Solidus Temperature for Candidates to Reduce the SPLD Ice Layer Freezing Point

Antifreeze systems T _solidus Solute concentration

H₂O–NH₃ 176 K
(−97°C) <33% by mass (Leliwa-Kopystyński et al., 2002)

H₂O–CH₃OH 171 K
(−102°C) <54% mole (Miller and Carpenter, 1964)

H₂O–NaClO₄ 241 K
(−32°C) >52.28% by mass (Nair and Unnikrishnan, 2020)

H₂O–Mg((ClO₄)₂) 198 K
(−75°C) >45.86% by mass (Nair and Unnikrishnan, 2020)

H₂O–Ca((ClO₄)₂) 199 K
(−74°C) >50% by mass (Sori and Bramson, 2019)

H₂O–NaClO₄–Mg((ClO₄)₂) 180 K
(−93°C) >3 mol/kg Mg((ClO₄)₂) in a 3 mol/kg NaClO₄ solution (Nair and Unnikrishnan, 2020)

Antifreeze systems	T _solidus	Solute concentration
H₂O–NH₃	176 K (−97°C)	<33% by mass (Leliwa-Kopystyński et al., 2002)
H₂O–CH₃OH	171 K (−102°C)	<54% mole (Miller and Carpenter, 1964)
H₂O–NaClO₄	241 K (−32°C)	>52.28% by mass (Nair and Unnikrishnan, 2020)
H₂O–Mg((ClO₄)₂)	198 K (−75°C)	>45.86% by mass (Nair and Unnikrishnan, 2020)
H₂O–Ca((ClO₄)₂)	199 K (−74°C)	>50% by mass (Sori and Bramson, 2019)
H₂O–NaClO₄–Mg((ClO₄)₂)	180 K (−93°C)	>3 mol/kg Mg((ClO₄)₂) in a 3 mol/kg NaClO₄ solution (Nair and Unnikrishnan, 2020)

Solidus temperature and required concentrations for water–ammonia and water–methanol systems together with binary and ternary solutions formed by the dissolution in water of perchlorates of sodium, magnesium, and calcium (NaClO₄, Mg((ClO₄)₂), Ca((ClO₄)₂), respectively).

The influence of the overlayer pressure on the reduction of the dust-water ice melting point is negligible. The layer above the liquid water has a thickness of 1.5 km and a density of 1220 kg/m³. Taking martian gravity into account, the resulting basal pressure is calculated to be 6.8 MPa. This pressure is too low to cause a substantial change in the melting point.
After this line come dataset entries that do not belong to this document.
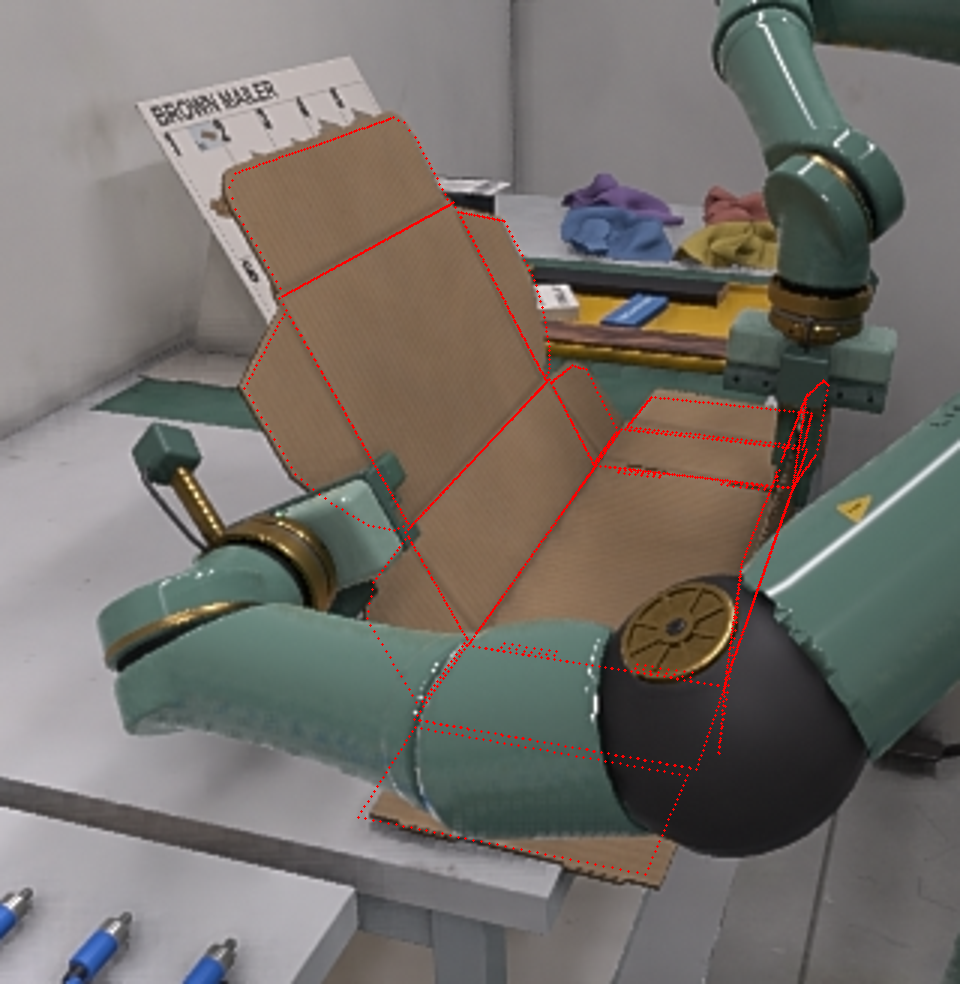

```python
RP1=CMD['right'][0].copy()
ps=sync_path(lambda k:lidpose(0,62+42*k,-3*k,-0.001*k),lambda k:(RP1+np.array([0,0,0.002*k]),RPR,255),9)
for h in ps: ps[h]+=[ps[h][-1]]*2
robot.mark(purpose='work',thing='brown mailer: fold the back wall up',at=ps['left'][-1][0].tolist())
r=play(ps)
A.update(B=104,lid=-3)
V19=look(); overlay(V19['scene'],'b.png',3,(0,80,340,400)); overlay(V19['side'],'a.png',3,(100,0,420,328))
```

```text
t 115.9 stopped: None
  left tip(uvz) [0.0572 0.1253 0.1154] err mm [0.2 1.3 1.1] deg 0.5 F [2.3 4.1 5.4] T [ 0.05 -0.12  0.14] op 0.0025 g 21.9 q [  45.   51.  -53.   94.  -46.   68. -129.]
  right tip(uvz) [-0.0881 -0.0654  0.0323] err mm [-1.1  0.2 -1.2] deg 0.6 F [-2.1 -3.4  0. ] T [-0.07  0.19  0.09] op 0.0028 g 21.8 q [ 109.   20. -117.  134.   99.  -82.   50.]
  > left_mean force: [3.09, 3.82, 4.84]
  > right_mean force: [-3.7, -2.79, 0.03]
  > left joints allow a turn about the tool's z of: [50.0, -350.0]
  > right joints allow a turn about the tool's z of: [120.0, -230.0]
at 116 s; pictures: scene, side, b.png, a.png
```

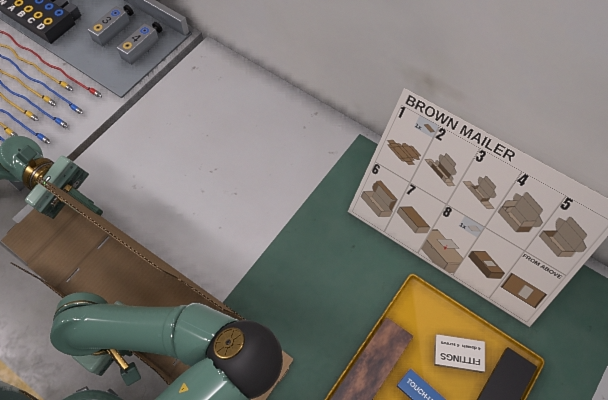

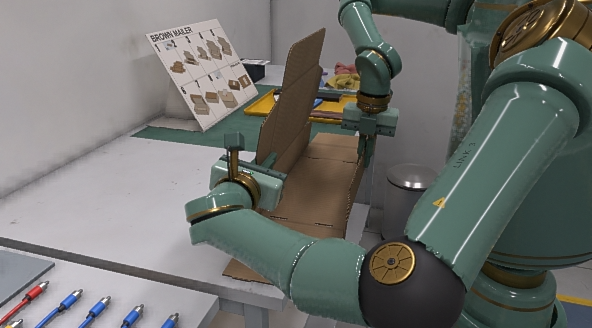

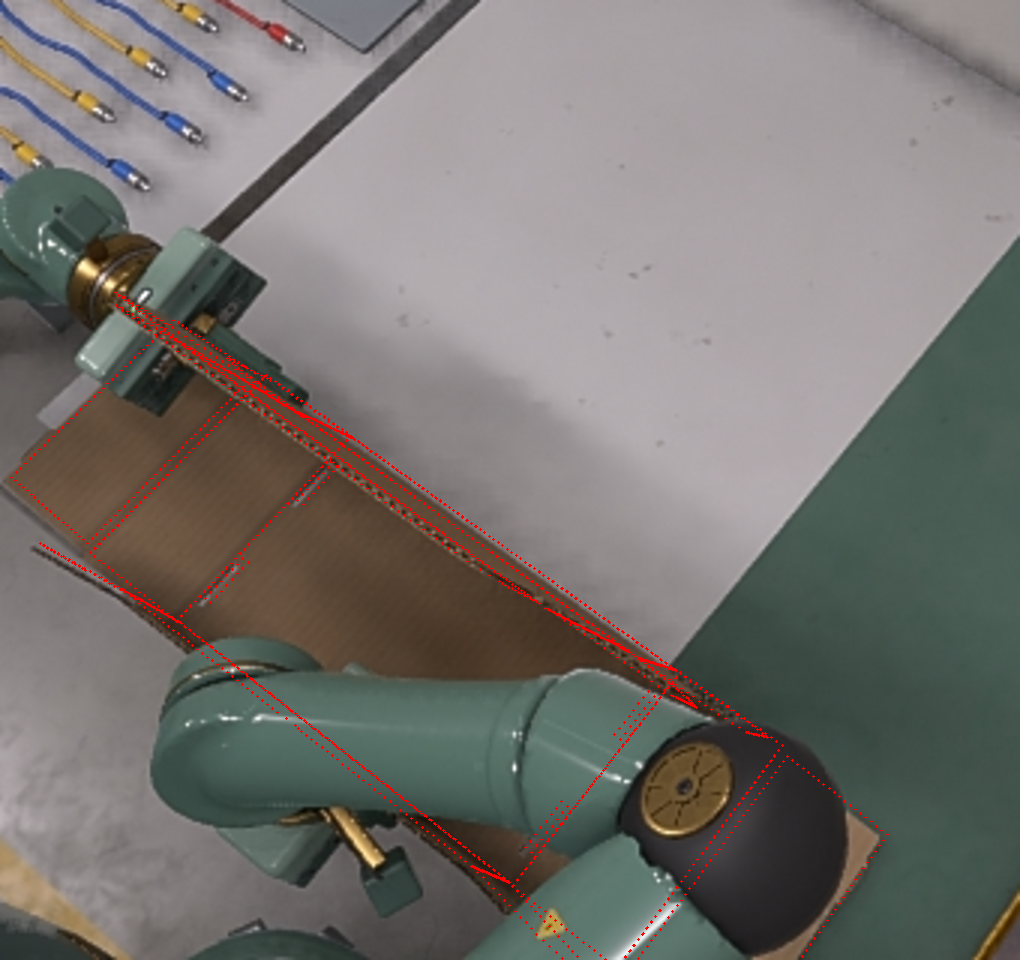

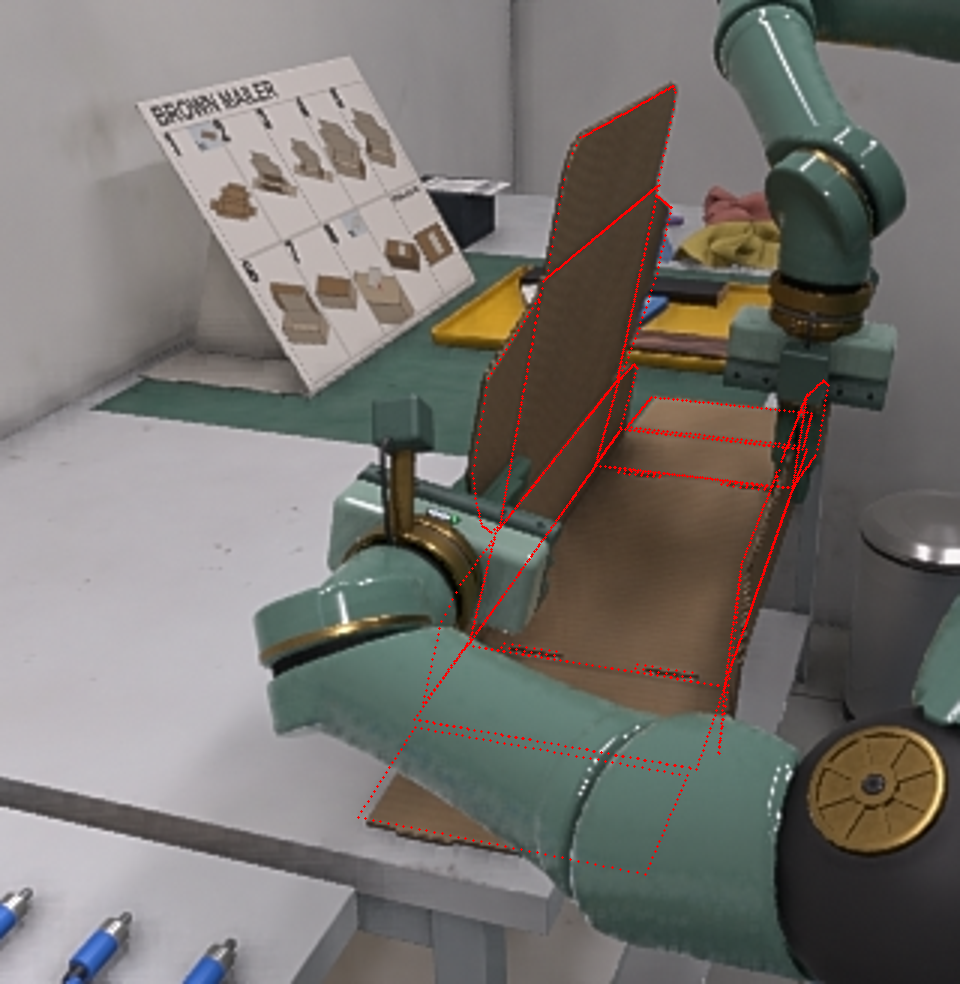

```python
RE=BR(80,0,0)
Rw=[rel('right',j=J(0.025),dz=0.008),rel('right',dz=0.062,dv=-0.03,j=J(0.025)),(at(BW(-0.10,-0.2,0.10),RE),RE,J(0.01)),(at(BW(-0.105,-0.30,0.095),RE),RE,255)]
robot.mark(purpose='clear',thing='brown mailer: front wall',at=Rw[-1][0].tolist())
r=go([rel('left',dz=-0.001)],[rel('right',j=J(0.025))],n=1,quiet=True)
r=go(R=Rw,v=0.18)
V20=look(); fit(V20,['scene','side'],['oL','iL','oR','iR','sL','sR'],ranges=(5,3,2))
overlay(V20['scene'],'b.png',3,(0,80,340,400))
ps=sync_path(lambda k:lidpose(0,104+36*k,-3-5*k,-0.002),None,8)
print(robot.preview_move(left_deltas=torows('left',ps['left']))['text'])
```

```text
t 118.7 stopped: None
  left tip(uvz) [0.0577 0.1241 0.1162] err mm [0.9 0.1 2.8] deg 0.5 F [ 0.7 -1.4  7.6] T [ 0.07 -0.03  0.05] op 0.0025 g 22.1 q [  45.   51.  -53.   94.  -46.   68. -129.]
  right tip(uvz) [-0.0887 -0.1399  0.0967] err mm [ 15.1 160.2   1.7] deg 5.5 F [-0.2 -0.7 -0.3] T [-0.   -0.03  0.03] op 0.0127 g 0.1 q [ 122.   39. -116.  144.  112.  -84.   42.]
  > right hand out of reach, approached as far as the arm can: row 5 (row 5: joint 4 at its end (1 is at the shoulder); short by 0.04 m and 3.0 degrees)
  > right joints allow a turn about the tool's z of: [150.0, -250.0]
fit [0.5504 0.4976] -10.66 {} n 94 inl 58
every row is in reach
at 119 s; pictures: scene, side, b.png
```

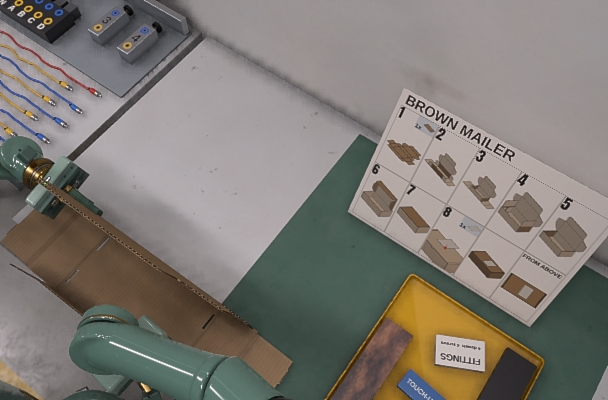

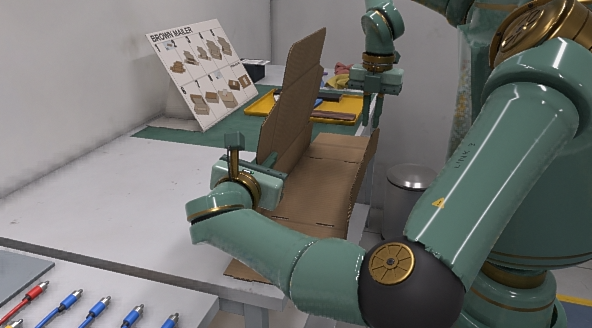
Basal temperatures that are compatible with the expected range of surface heat flow increase when the porosity of the layer is taken into account. However, previous work (Egea-González et al., 2022) has studied the effect of porosity on the temperature at the base of the ice layer and shows that an extremely porous layer is required to obtain surface heat flows less than 35 mW/m² with basal temperatures higher than 180 K. Such a porous layer is not compatible with the high density of the SPLD, which points to a compact ice layer with low porosity. Thus, the effect of realistic porosity in our result will not modify our conclusions.

4. Discussion

4.1. Ammonia and methanol as antifreeze on Mars

The high effective elastic thickness of the lithosphere under the South Polar Cap is consistent with a cold lithosphere with upper surface heat flow limits ranging between 19 and 27 mW/m². The temperature at the base of the SPLD should be much lower than 180 K (−93°C) to be compatible with these surface heat flow estimations. Therefore, the presence of substances that greatly reduce the melting point of water ice is required to render the layer of liquid water plausible. In particular, ammonia- and methanol-rich ices have melting points that are consistent with the predicted surface heat flows.

The notion of ammonia–water mixtures on Mars is one that has not been previously considered. There have been no definitive identifications of ammonia on the surface and atmosphere of Mars. Data from the ExoMars Trace Gas Orbiter (TGO) suggest that the concentration of atmospheric ammonia is likely below 14 ppbv (Trokhimovskiy et al., 2024). This absence of ammonia could be because ultraviolet radiation converts atmospheric ammonia to N₂ (Atreya, 2010).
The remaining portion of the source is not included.